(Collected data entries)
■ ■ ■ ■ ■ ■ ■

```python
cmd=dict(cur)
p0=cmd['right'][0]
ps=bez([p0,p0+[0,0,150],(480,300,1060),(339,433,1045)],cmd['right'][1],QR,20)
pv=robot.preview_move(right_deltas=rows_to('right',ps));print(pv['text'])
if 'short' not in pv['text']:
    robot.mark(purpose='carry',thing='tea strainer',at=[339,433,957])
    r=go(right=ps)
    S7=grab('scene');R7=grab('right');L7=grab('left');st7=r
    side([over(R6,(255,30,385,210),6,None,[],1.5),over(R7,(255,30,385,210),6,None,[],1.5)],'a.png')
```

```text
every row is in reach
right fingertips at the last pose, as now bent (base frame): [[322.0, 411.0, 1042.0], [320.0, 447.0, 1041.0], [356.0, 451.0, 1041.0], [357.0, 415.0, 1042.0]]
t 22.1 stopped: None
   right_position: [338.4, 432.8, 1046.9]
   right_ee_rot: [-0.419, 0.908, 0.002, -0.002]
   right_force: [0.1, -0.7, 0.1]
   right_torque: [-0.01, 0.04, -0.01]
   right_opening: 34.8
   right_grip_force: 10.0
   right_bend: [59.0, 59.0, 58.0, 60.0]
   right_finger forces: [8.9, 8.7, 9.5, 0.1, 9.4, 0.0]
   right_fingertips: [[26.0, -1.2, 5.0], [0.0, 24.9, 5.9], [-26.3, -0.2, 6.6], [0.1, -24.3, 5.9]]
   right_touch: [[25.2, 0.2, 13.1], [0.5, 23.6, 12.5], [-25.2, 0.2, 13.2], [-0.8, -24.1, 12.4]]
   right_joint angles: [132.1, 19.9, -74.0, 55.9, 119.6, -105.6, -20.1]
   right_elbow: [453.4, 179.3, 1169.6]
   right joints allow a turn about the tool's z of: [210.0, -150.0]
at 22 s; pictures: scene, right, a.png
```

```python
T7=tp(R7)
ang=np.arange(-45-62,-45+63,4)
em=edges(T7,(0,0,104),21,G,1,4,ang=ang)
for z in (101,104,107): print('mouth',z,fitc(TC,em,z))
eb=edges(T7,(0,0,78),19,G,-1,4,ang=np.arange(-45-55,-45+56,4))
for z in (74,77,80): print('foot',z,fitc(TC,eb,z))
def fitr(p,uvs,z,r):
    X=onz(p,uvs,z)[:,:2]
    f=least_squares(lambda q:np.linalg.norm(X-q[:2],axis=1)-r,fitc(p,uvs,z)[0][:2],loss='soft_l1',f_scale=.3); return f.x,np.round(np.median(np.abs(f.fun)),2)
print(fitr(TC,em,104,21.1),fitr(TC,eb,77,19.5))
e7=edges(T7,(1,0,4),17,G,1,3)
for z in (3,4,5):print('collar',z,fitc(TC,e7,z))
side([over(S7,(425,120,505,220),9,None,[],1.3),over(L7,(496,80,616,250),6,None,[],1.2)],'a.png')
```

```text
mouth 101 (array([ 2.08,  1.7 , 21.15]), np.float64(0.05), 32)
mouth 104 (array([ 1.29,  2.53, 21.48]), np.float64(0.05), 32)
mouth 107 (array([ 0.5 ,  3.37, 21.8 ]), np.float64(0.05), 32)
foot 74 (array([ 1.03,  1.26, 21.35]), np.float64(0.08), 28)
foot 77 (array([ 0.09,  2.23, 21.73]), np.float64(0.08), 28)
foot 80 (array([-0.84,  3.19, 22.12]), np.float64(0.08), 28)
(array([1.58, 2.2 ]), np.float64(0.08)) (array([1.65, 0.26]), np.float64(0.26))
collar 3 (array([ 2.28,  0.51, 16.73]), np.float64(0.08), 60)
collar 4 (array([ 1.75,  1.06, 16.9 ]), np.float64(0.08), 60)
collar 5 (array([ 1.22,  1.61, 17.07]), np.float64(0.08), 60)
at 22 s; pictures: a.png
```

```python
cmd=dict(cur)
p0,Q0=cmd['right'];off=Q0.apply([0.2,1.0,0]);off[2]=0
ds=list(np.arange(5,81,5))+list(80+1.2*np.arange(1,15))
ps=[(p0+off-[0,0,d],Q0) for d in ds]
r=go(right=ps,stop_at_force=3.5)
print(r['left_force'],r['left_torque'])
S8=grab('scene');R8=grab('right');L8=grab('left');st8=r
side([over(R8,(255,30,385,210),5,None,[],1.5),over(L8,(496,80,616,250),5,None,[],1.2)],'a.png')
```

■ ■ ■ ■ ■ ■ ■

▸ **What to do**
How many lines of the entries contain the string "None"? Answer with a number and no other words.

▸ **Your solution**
4